Утро, полдень и вечер - страница 6
Здесь же, в Реате, или по крайней мере на расстоянии брошенного камня можно было встретить людей, сохранивших еще с доколумбовских времен и со времен Коронадо[2] черты как кочевой, так и оседлой жизни: горячих, необузданных навахос — мастеров выделки знаменитых одеял «навахо», и прирожденных всадников, все имущество которых либо умещалось в широком поясе, либо заключалось в бусах из серебряных пластин, монет и кусочков бирюзы; женщин в широких сборчатых юбках, в каких ходили во времена Гражданской войны; индейских воинов с яркими повязками на голове, в вельветовых куртках и с монгольскими усами, исполняющих под пронзительное пение таинственные обряды, творящих ночные заклинания и культивирующих запрещенное многобрачие; мирных пуэблос, которые жили в общинах, среди орошаемых полей и славились своими храмами, напоминающими древнегреческие пантеоны, своим удивительным умением выращивать кукурузу в пустынных песках, своими клоунами, глотателями шпаг и заклинателями змей, живописными одеждами и масками, гончарными изделиями, бисерными вышивками и неутомимостью в играх и танцах.
Чтобы еще хоть чем-то украсить домотканую демократию Реаты, «Лариат» представляла читателю Гарри Вина — активного члена Торговой палаты и владельца ресторана «Китайское рагу» — предмета зависти даже для жителей гораздо более крупных городов.
По словам «Лариат», никогда, с тех пор как усмирили апачей, между столь различными во всем общественными слоями не возникало открытых конфликтов. В этом смысле Реата служила наглядным примером братских отношений.
На первый взгляд редакционные статьи основывались на фактах; вообще же они выражали лишь добрые пожелания. Камень был брошен на много миль дальше, чем удалось Джорджу Вашингтону забросить свой серебряный доллар. Хотя на улицах и можно было встретить индейцев (некоторые из них казались сошедшими с рекламного щита) индейцы эти не были местными жителями. Некоторые из них — серебряных дел мастера, гончары и ткачи — работали в антикварных магазинах, но находились здесь проездом и ютились где-нибудь на окраине города, а потом неожиданно исчезали, если желание или нужда заставляли их вернуться в резервацию.
Было еще несколько индианок, но о них неудобно и упоминать. Речь идет о чертовой дюжине толстых флегматичных девиц навахо, запертых в вонючих притонах на Даймонд-стрит и служивших приманкой для туристов, которым могло показаться, что все другое они уже видели.
Остальные индейцы здесь вообще не жили, они приезжали в Реату для того, чтобы поглазеть на белых туристов, так же как туристы глазели на них, или чтобы потратить деньги, выигранные на скачках, на такую невероятную роскошь, как жевательная резинка, консервированные персики и табак, который курят белые.

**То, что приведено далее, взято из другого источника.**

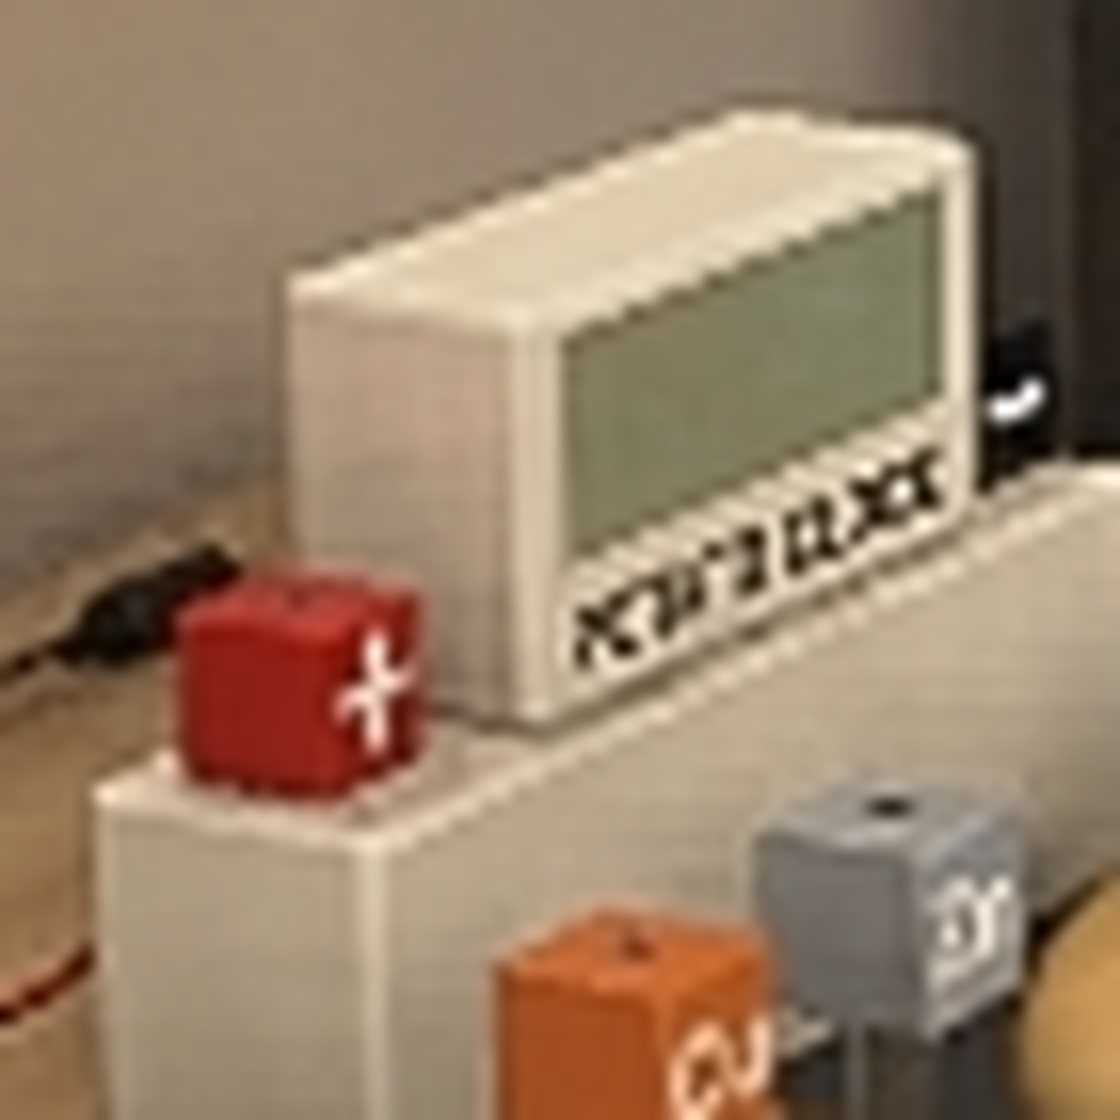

Что касается испанского уклада жизни, то он сосредоточился не в самой Реате, а в деревушке под названием Ла Сьенегита, расположенной на склоне холма, примерно в двух милях от города, не доезжая шахтерского поселка. Услугами же испано-американских ресторанов Реаты пользовались больше anglo, чем представители коренного населения, поэтому в радиусе одной мили от центральной площади, Пласа де лос Анхелес, далеко не часто можно было увидеть печь под открытым небом, или играющих в Iglesias, или человека с плащом на плече.
Само название Ла Сьенегита звучало как преувеличение[3]. Эту местность нельзя было назвать ни болотом, ни даже болотцем. Очевидно, название это пришло кому-то на ум в минуту безудержной радости при виде родничка, пробившегося здесь сквозь щель в скале. Родничок этот, образовав ручей длиною в несколько ярдов, быстро иссякал и терялся в песчаном грунте. Возможно, когда-то здесь действительно было болото, пока не появился город и не понизился уровень грунтовых вод. Во всяком случае, земля оставалась достаточно влажной, чтобы вспоить три гигантских тополя, которые весной наполняют воздух множеством пушинок, а осенью загораются гигантскими огнями желтых листьев. Одним словом, поселок появился здесь благодаря родничку. Но все годы, кроме засушливых, когда в колодцах остается лишь потрескавшийся слой глины, смешанной с гравием, он дает воду для поливки кишащих цикадами плантаций перца и фасоли, разбитых на опаленных солнцем приусадебных землях.